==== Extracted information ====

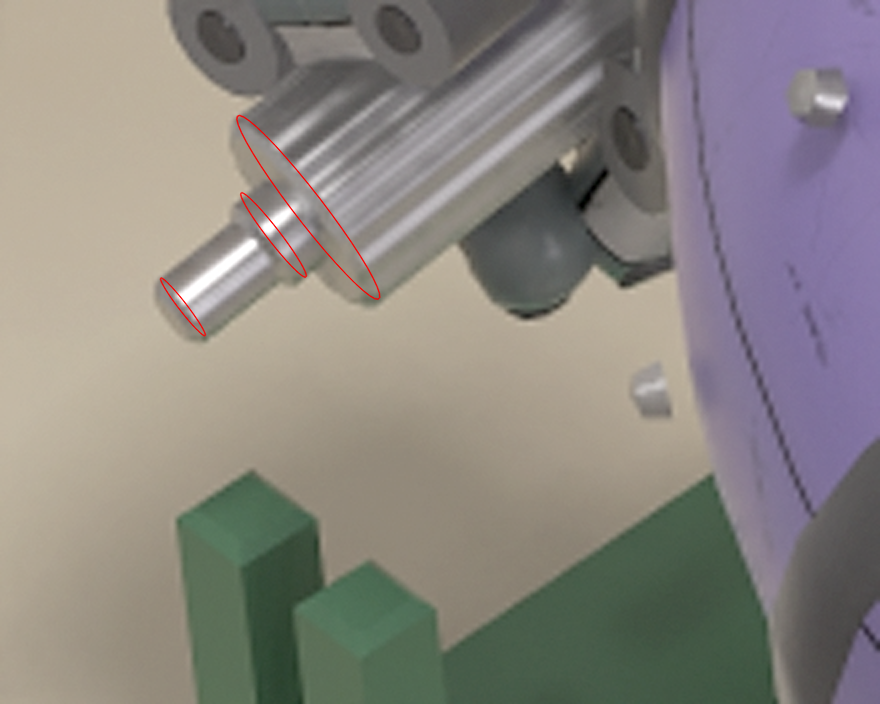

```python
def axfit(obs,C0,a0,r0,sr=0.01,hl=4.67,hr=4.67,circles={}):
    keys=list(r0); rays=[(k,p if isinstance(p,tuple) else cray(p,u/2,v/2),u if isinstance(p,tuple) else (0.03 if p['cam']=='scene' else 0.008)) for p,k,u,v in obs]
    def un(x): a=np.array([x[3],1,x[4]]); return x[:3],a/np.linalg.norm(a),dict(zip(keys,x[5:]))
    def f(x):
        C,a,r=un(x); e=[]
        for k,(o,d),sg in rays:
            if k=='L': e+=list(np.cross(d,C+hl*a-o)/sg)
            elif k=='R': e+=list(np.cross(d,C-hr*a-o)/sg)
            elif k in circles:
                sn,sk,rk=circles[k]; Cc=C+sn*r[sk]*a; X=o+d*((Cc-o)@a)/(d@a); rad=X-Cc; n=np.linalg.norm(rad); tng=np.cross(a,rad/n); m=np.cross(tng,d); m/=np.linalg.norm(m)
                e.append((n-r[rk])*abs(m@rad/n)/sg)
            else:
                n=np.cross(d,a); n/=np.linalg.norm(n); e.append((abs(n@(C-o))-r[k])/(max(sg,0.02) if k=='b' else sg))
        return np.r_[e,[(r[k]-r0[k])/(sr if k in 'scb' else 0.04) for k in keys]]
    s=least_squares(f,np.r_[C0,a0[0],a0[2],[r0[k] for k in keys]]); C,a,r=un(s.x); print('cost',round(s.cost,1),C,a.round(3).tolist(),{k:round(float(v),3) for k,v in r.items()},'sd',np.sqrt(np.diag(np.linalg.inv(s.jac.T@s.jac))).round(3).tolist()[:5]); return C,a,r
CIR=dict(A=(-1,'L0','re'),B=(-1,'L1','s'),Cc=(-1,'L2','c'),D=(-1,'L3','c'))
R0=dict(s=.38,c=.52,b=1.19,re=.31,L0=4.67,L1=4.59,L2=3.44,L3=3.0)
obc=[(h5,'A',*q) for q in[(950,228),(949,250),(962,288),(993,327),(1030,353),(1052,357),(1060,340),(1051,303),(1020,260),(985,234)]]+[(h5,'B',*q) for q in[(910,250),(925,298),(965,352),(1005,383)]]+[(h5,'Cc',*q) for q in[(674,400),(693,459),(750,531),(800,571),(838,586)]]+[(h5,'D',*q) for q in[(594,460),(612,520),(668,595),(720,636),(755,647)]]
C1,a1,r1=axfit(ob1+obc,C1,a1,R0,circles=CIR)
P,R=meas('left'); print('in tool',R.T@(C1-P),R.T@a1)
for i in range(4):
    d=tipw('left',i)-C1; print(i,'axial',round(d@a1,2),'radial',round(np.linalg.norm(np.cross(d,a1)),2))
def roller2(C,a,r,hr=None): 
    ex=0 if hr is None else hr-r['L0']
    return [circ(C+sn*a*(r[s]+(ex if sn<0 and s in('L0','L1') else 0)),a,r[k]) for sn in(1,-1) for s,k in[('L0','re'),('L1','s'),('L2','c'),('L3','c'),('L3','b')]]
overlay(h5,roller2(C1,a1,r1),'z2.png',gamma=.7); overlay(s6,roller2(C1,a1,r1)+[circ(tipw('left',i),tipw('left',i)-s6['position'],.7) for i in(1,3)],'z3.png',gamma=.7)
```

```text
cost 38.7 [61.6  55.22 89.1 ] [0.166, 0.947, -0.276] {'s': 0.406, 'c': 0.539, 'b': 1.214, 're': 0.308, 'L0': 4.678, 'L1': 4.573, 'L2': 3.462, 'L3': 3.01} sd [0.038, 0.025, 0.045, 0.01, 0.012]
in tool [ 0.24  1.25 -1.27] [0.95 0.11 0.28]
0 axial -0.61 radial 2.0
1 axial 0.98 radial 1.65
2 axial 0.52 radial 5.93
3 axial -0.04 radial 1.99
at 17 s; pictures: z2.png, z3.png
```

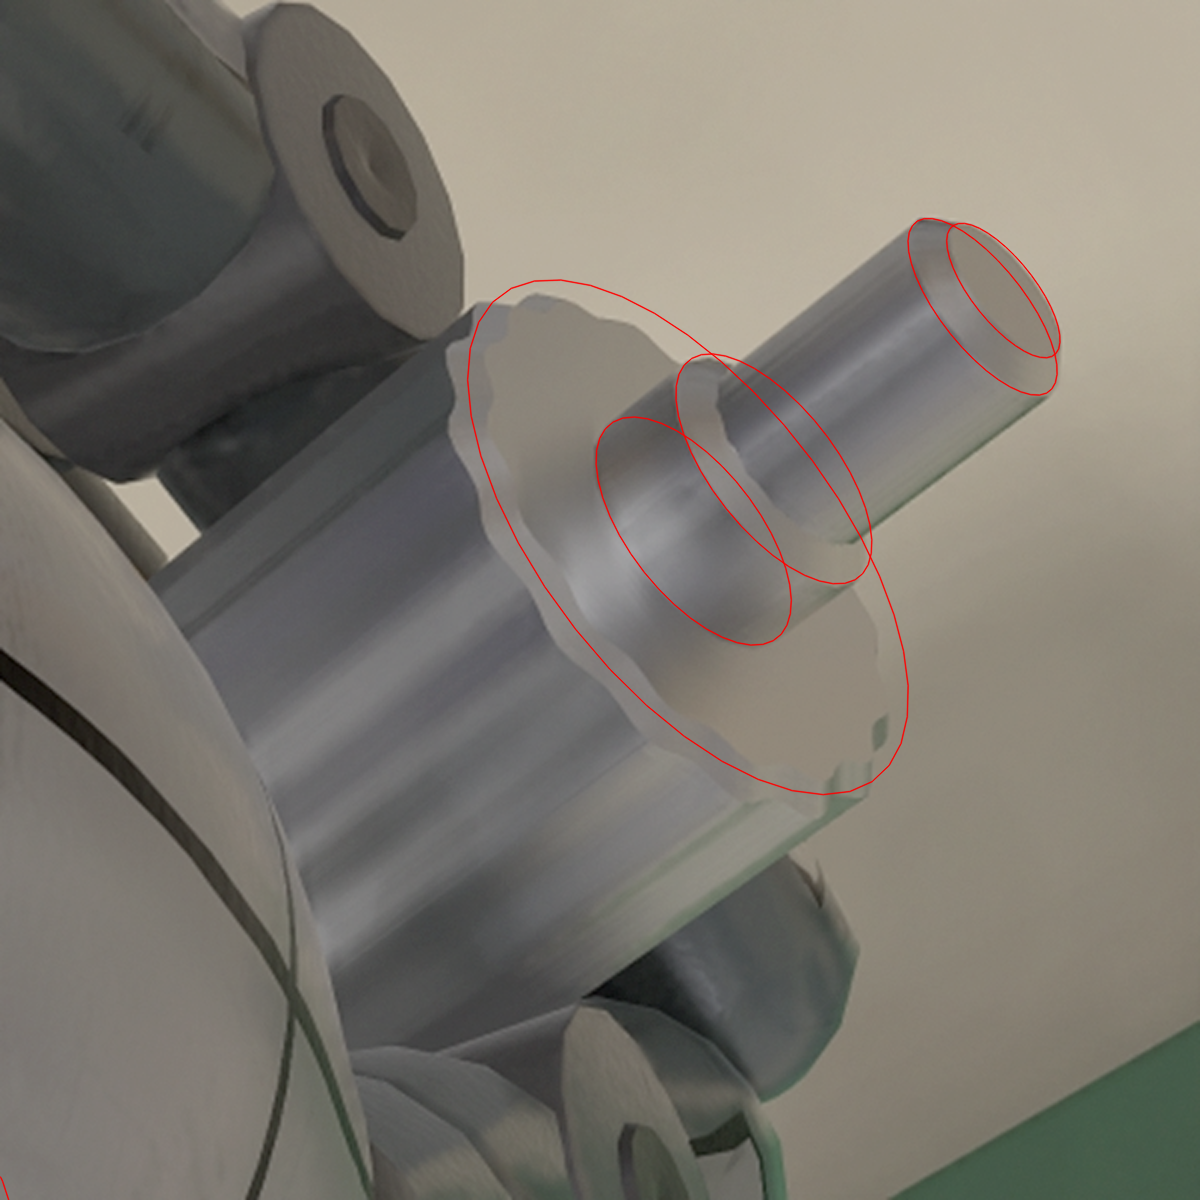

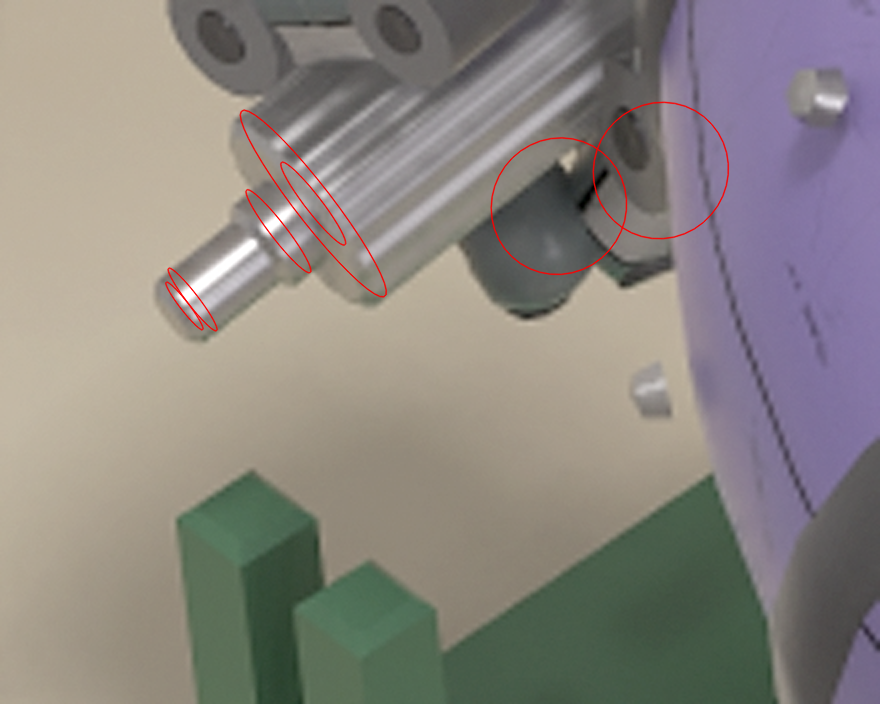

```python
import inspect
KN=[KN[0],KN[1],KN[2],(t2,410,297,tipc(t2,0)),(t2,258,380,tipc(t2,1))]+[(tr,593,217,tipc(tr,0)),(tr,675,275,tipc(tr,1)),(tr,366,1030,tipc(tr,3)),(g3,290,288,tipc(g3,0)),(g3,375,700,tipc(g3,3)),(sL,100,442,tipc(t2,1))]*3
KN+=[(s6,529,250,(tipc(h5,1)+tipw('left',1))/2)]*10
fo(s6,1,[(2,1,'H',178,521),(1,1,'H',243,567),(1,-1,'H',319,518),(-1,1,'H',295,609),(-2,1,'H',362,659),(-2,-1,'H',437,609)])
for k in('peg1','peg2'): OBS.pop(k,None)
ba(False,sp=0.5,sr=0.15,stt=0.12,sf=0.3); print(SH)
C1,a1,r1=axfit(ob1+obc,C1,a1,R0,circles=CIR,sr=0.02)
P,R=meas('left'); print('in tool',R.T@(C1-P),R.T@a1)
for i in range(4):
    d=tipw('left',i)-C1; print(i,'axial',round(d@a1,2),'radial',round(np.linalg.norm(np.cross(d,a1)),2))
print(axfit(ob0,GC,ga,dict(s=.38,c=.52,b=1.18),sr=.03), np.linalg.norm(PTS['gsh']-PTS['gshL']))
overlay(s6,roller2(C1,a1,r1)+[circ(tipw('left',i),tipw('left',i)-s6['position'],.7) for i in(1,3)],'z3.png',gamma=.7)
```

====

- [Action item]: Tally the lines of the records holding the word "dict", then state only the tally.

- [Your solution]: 4